Re: Is OPR an accurate measurement system?
 
Quote:

Originally Posted by Jared Russell (Post 1552859)
Robot A is a robot that crosses 10 defenses per match and can therefore score (let's ignore auto for now) 50 points on their own per match.

Let's say that Robot A is far and away the best defense crosser at the event - every other team there can only cross 3 defenses per match on average.

In the matches with Robot A and two other robots, the alliance crosses 10 defenses with tons of time left over, and scores 50 points (plus whatever else during auto, from balls, and from endgame).

In the matches without Robot A, three average robots cross 9 defenses (3 each), and scores 45 points (plus whatever else during auto, from balls, and from endgame).

What are the OPRs of the robots at this event with respect to defenses? If we play infinite matches (and assume there are a lot of teams), we will eventually find that the "average" robot's defense OPR is ~1/3 of their average alliance score, so just north of 15 points (since the score is a bit higher in any matches with Robot A). Robot A, the world's best defense crossing robot, has an OPR of just under 20 (they account for one extra crossing per match)...<5 points higher than the OPR of a robot that is less than 1/3 as capable at this aspect of the game.

But my question still stands. How valid is OPR if there are teams that can be tossed out of rank just because of a poor schedule, their teammates being broken, etc?

CalTran 07-03-2016 13:10

Re: Is OPR an accurate measurement system?
 
Karthik's views on OPR. YMMV.

logank013 07-03-2016 13:13

Re: Is OPR an accurate measurement system?
 
Quote:

Originally Posted by joelg236 (Post 1552860)
You linked to a local file on your computer, I think you meant this.

Yep you're right. I always forget chromebooks do stupid things. It seems like they randomly generated a link for that pdf that I downloaded since chromebooks do hardly anything offline

tindleroot 07-03-2016 13:18

Re: Is OPR an accurate measurement system?
 
Quote:

Originally Posted by CJ_Elliott (Post 1552864)
But my question still stands. How valid is OPR if there are teams that can be tossed out of rank just because of a poor schedule, their teammates being broken, etc?

Since OPR is calculated under the implication that every team is playing at their normal ability every match, any situation where a team is playing below (or above) their ability is going to mess up OPR calculations not only for them but for other teams in their matches. Same goes for DPR (which essentially calculates how many points a team allows their opponents to score per match).

Jared Russell 07-03-2016 13:27

Re: Is OPR an accurate measurement system?
 
Quote:

Originally Posted by CJ_Elliott (Post 1552864)
But my question still stands. How valid is OPR if there are teams that can be tossed out of rank just because of a poor schedule, their teammates being broken, etc?

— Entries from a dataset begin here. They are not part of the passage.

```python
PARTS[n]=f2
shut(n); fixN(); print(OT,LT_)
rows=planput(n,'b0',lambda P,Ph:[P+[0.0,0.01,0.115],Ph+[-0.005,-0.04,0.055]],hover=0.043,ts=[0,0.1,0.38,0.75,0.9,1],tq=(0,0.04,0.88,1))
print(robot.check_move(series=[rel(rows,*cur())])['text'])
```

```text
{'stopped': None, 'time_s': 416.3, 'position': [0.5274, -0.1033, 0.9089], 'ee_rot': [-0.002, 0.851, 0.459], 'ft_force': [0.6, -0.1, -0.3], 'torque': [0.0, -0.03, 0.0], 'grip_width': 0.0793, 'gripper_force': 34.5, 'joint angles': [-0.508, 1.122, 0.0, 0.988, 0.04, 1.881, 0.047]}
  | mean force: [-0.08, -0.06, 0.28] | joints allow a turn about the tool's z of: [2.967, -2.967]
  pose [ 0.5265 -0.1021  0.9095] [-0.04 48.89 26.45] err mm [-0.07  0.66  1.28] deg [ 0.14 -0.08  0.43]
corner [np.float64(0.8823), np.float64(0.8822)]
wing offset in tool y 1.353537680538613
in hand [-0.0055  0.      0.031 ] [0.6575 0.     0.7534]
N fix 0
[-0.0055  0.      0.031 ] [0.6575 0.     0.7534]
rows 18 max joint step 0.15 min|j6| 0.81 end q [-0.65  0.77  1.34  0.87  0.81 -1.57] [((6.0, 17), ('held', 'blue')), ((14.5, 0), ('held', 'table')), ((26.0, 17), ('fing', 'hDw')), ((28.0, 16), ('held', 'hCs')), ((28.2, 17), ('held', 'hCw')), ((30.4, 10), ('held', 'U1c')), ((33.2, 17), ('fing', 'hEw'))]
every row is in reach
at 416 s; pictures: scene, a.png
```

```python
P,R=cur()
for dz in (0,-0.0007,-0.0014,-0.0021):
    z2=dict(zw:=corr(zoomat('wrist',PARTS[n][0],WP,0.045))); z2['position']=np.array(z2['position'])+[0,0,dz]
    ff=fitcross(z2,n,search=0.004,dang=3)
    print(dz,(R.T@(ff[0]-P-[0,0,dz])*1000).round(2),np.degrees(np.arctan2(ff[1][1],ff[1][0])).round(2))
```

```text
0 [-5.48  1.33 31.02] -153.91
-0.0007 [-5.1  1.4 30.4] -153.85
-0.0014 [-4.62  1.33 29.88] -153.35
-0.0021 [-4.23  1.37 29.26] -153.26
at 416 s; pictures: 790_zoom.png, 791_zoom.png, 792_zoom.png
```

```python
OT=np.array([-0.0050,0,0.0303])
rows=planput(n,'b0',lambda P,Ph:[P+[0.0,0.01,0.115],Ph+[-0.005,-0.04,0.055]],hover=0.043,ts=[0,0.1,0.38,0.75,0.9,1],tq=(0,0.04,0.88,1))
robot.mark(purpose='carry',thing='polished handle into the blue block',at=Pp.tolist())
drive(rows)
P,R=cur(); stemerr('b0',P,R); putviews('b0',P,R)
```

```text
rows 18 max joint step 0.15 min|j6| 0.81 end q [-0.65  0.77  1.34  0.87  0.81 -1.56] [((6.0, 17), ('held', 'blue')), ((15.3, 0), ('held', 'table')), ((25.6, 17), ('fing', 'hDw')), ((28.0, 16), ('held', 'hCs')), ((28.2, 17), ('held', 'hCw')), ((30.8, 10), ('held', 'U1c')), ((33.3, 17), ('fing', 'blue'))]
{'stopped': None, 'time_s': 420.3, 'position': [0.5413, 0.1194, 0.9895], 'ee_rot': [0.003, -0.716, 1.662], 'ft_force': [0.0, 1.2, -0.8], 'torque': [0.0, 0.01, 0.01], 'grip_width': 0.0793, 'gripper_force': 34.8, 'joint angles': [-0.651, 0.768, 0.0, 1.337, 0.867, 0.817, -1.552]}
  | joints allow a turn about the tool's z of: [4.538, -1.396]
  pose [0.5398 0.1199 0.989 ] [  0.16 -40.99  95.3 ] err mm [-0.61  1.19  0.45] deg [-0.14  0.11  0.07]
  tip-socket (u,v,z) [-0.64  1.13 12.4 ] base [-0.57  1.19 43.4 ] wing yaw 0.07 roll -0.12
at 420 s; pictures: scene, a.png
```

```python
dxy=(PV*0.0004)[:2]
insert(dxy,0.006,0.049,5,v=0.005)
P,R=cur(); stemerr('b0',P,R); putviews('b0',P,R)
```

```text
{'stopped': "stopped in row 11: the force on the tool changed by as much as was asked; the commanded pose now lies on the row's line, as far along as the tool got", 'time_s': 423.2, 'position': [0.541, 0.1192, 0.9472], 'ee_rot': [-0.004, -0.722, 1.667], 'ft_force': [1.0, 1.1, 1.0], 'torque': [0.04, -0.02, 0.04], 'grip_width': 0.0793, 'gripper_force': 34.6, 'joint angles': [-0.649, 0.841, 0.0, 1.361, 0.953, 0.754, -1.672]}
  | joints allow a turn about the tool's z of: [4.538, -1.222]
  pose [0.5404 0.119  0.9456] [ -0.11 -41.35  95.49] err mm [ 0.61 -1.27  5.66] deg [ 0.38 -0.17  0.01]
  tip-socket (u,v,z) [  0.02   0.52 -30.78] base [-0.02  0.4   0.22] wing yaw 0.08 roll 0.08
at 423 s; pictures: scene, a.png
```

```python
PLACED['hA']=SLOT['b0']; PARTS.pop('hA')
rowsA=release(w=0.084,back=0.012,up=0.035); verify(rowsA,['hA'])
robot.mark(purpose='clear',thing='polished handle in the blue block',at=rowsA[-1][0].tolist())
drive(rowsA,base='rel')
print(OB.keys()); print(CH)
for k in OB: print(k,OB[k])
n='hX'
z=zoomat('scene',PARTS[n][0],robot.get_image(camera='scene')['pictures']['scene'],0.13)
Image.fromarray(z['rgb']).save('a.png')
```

If you assume that every robot makes the same contribution to the score in every match regardless of their teammates, it is a perfect model.

The less that assumption holds, the less the model is perfect. It's usually accurate for gross estimation of team ability (top quartile vs. bottom quartile, etc.) and for finding outliers (the rare team that is several standard deviations better than the mean), but I wouldn't trust it too much beyond that, especially early in the season (where match-to-match contributions tend to vary a lot).

KrazyCarl92 07-03-2016 13:27

Re: Is OPR an accurate measurement system?
 
OPR is a least squares solution to an over constrained matrix.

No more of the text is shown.